The MART Gallery curators Matthew Nevin & Ciara Scanlan are delighted to invite you to the preview ofActivating Pangea: Destroy These Walls at 6pm on July 8th at Arena 1 Gallery, Santa Monica LA.
Featuring new work from leading Irish contemporary visual artists, including live performances on the night by Cindy Rehm, Terence Erraught, Katherine Nolan, Thinh Nguyen, Meital Yaniv.
For the 3rd exhibition in the Activating Pangea series Destroy These Walls, curators Matthew Nevin & Ciara Scanlan ofThe MART Gallery Dublin Ireland, have curated a selection of artists to work under the parameters of risk, political agitation and ephemerality. Highlighting this impermanence any of the artworks which are not sold during the exhibition will be destroyed after closing. By encouraging participating artists to explore and reinvent material, technologies and methodologies, the curators have pushed for work that can provoke the limitations of the gallery environment, producing powerful, informative and experimental new work.

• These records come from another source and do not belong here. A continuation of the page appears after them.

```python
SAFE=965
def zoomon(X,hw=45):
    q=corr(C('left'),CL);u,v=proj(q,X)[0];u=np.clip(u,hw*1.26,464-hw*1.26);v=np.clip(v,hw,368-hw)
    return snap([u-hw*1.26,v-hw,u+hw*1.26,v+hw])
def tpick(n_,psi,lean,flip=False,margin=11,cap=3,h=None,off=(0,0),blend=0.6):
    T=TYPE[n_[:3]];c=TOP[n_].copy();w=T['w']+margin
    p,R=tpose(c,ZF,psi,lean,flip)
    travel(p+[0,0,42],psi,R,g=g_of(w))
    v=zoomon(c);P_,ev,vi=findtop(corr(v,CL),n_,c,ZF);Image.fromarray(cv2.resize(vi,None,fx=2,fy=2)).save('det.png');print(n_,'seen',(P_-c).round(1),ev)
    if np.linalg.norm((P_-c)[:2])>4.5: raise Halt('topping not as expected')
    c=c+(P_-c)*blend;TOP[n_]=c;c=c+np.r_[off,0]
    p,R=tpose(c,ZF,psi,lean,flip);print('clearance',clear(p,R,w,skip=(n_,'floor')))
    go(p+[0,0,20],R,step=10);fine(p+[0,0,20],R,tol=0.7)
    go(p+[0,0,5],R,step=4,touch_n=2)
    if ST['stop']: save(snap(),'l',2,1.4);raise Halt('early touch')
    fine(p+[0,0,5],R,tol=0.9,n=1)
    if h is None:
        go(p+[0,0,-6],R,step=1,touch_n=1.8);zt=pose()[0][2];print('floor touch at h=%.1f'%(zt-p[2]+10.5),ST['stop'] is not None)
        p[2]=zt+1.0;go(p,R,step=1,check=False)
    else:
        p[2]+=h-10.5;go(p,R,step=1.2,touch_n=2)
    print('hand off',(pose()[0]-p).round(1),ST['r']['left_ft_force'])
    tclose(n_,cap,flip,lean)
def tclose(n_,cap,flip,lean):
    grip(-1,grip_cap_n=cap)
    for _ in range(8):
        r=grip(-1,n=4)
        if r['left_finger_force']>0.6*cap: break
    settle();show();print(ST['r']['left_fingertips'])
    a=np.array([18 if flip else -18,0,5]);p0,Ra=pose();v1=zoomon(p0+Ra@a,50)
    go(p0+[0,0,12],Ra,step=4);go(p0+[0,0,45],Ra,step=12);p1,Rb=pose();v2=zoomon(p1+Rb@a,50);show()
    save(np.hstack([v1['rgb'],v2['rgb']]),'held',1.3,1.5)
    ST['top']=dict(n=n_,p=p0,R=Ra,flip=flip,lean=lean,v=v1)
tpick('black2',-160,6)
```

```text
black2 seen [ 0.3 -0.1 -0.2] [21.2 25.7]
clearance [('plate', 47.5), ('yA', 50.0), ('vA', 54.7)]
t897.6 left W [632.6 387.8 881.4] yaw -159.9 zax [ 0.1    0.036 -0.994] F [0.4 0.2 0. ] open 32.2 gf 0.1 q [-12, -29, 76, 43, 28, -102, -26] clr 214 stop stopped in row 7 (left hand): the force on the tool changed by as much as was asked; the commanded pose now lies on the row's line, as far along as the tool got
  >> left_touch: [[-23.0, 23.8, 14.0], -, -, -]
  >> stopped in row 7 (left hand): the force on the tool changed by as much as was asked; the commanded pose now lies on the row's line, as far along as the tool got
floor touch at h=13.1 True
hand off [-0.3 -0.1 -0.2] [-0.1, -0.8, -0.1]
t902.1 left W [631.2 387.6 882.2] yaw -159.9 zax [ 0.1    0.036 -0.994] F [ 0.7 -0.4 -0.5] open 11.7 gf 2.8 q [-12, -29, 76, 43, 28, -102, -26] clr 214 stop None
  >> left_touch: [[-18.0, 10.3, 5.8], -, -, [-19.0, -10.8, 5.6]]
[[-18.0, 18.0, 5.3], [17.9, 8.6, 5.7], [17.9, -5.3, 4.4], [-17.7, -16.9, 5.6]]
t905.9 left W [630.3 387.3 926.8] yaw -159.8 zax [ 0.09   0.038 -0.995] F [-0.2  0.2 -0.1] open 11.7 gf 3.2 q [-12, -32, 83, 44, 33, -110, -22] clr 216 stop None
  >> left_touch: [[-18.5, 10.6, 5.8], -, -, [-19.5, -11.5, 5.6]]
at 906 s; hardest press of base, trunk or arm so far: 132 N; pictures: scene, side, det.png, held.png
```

The curators encouraged the artists to be reactionary and politically engaged in their approach to their practice and tease out new radical ways of viewing and perceiving their art works. “There is something real in the illusion, more real than in the reality behind it” – Slavoj Žižek. This illusion acts as the power of the artist to present a world through an altered focus, to show the viewer aspects of the world that are warped and exposed. The artist – often working as the mirror for society – creates new dialogues that challenge conventional views on politics and culture, pushing for examination on our preconceived expectations of what contemporary art is and what relevance it has for the society we live in.

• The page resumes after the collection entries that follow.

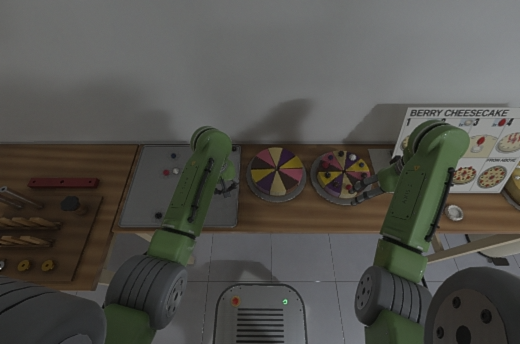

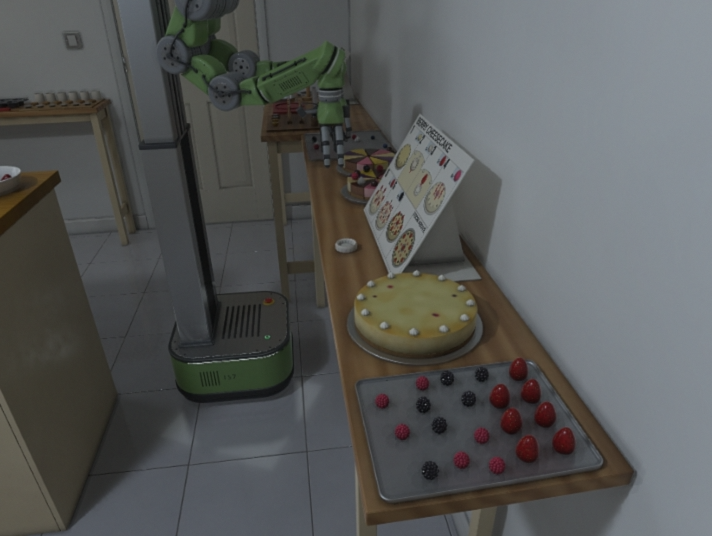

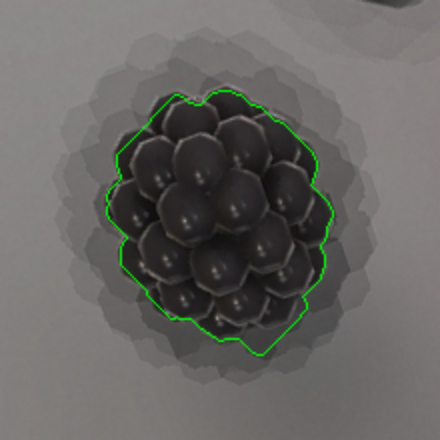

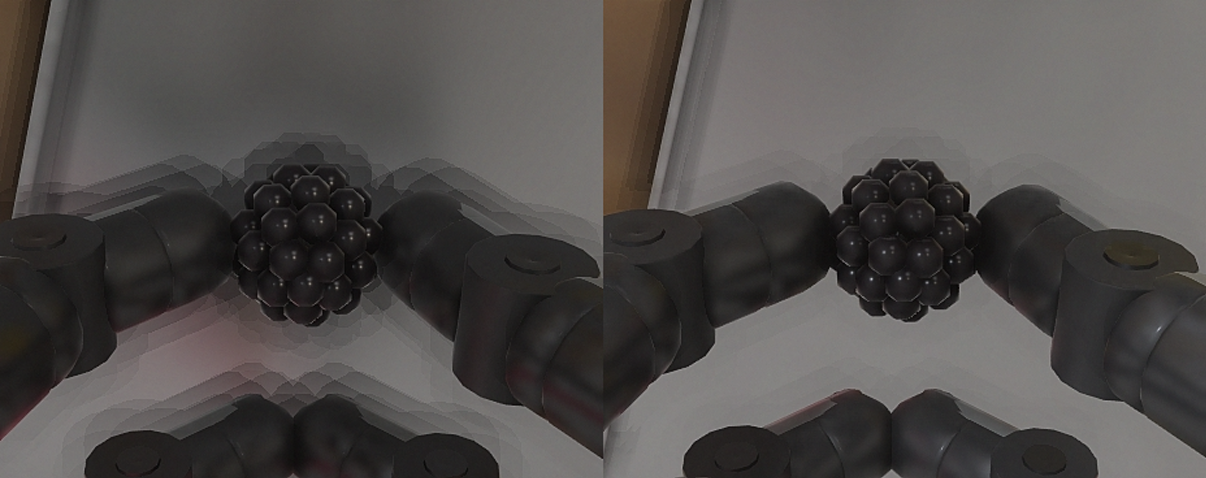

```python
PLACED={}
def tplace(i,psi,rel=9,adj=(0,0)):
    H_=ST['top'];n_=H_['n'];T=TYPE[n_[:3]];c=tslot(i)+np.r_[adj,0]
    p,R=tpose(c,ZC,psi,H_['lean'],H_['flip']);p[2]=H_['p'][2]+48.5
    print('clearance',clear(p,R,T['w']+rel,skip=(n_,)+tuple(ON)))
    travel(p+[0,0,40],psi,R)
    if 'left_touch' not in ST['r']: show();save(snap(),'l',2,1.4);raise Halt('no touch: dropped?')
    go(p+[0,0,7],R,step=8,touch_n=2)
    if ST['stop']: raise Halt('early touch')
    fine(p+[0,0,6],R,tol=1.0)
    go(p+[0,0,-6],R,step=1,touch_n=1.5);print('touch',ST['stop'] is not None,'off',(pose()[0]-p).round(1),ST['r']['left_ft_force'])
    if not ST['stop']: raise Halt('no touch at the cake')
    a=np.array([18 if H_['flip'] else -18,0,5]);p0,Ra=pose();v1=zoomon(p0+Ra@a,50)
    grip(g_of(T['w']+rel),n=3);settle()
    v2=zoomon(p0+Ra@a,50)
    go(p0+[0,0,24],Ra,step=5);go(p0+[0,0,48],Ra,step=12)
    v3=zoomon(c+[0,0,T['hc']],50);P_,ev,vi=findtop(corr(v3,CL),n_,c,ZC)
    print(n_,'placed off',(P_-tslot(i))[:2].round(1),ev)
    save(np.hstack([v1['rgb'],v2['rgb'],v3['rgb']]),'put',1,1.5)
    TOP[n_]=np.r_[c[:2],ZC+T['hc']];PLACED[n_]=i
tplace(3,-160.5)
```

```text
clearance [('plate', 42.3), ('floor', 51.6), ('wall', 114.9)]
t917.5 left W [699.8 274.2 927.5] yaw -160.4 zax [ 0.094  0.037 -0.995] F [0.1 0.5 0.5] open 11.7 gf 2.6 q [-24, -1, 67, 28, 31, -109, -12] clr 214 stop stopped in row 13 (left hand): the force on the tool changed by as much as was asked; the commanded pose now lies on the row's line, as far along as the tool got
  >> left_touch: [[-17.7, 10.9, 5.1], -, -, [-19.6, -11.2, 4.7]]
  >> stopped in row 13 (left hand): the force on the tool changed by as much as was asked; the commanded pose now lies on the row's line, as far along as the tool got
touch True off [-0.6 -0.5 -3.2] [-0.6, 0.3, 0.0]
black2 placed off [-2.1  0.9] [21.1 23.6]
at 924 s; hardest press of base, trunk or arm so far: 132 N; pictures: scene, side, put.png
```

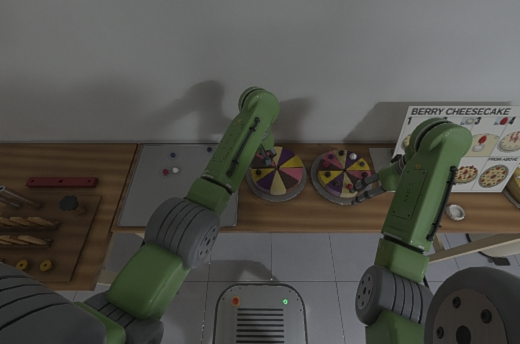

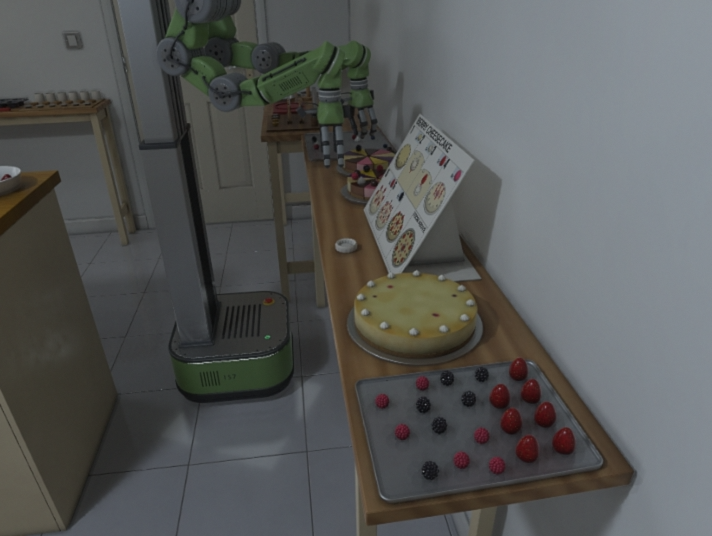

James L Hayes draws upon the material residues and traces of history, with interest in sites that possess a specific or significant history. Katherine Nolan explores tensions between the experiential and spectacular body. Margaret O’Brien’s work inhabits critical spaces of failure, malfunction, and slippage, and is explored through relationships between artist’s research, practice and outcome. Steven Maybury appropriates found and sourced materials to be re-contextualised, and looks to defuse our obsession with archiving, security, permanency and preservation. Terence Erraught’ practice encompasses predominantly digital video, video installation and performative events with areas of exploration which include humour, everyday absurdities, site specific engagement and the incorporation of domestic objects.